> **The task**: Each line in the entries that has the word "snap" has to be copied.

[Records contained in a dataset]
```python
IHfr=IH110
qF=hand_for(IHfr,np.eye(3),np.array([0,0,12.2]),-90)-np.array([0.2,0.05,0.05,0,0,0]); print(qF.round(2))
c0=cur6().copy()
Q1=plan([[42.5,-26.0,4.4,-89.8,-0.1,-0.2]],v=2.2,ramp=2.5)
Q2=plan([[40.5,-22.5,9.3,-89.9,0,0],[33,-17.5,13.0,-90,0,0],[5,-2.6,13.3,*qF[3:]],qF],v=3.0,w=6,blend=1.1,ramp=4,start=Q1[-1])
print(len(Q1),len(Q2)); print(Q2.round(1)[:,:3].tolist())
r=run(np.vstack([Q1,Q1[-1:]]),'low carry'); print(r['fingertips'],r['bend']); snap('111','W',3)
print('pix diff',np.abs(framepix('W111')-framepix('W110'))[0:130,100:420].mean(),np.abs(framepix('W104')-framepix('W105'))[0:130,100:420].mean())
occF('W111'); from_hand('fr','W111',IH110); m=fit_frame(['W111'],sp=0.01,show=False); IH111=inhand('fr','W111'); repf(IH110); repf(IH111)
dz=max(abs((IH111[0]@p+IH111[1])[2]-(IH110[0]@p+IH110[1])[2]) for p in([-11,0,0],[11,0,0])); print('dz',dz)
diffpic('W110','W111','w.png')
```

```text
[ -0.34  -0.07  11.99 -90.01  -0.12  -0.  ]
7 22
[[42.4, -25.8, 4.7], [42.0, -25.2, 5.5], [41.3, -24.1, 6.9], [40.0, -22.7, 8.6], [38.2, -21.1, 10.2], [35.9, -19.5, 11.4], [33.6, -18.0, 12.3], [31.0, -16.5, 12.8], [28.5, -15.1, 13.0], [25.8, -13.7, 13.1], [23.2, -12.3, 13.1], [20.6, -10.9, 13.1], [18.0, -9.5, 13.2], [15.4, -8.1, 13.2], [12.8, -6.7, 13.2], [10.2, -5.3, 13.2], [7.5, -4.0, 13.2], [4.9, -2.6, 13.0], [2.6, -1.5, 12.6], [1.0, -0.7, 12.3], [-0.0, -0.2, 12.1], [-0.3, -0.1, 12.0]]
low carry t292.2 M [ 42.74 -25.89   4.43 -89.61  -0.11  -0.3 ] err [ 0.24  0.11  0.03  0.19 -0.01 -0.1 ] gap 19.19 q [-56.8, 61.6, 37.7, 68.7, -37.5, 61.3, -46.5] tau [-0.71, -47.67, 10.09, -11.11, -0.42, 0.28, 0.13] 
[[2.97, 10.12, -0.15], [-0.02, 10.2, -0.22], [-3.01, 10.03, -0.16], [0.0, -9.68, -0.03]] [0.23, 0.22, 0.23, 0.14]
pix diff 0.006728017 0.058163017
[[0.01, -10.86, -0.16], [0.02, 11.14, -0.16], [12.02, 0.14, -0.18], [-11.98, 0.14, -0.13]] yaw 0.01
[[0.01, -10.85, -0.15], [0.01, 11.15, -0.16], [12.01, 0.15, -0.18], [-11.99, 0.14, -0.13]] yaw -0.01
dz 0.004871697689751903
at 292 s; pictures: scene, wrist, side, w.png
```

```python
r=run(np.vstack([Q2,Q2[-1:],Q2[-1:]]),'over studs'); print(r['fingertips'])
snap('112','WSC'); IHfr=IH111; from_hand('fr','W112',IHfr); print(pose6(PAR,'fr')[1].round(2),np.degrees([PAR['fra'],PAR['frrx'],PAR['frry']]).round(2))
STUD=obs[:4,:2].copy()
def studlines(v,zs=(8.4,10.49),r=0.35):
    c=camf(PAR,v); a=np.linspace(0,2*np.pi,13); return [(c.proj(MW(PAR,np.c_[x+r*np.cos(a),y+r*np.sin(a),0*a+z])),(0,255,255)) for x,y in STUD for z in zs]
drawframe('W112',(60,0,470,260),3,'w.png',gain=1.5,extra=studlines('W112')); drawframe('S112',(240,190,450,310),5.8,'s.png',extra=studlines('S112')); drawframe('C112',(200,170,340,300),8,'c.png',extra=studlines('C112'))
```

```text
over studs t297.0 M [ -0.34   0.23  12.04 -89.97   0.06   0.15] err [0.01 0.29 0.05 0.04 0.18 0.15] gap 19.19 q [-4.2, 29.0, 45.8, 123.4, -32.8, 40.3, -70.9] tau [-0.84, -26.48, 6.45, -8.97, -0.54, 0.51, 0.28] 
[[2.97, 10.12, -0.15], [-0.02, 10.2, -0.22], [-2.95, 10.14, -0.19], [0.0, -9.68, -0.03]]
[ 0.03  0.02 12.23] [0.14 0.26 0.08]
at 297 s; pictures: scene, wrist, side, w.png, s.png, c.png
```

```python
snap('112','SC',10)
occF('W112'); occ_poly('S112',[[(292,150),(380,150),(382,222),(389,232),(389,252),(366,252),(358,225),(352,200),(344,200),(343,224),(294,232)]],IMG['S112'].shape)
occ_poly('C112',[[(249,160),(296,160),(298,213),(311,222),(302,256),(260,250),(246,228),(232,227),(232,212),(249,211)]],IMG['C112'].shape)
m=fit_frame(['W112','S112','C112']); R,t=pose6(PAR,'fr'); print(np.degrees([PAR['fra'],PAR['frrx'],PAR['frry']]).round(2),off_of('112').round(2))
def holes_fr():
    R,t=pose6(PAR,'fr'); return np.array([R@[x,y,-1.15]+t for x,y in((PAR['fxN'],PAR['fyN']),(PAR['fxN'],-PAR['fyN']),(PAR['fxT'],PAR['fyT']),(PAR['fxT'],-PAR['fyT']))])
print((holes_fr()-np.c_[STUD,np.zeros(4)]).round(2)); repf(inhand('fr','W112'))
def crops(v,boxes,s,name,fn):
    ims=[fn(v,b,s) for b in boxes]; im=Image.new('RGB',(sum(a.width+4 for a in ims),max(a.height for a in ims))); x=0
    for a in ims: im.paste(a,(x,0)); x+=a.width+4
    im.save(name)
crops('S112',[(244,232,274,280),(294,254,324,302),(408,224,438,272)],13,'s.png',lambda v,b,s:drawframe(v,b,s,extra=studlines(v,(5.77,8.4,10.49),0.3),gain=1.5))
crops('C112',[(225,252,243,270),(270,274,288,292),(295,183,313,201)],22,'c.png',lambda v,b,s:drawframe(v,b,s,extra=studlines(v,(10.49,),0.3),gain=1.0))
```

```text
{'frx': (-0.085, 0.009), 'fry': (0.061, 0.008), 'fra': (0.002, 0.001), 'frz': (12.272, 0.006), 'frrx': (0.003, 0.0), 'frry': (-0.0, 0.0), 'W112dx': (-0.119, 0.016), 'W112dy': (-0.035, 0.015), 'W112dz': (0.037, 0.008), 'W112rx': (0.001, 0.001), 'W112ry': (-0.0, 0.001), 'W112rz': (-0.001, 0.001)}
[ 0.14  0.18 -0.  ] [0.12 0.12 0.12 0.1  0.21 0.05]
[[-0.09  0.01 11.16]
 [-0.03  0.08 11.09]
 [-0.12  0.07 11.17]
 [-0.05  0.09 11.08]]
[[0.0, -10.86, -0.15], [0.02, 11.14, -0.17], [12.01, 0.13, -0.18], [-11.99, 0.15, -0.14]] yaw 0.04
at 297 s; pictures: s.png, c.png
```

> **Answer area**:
r=run(np.vstack([Q1,Q1[-1:]]),'low carry'); print(r['fingertips'],r['bend']); snap('111','W',3)
snap('112','WSC'); IHfr=IH111; from_hand('fr','W112',IHfr); print(pose6(PAR,'fr')[1].round(2),np.degrees([PAR['fra'],PAR['frrx'],PAR['frry']]).round(2))
snap('112','SC',10)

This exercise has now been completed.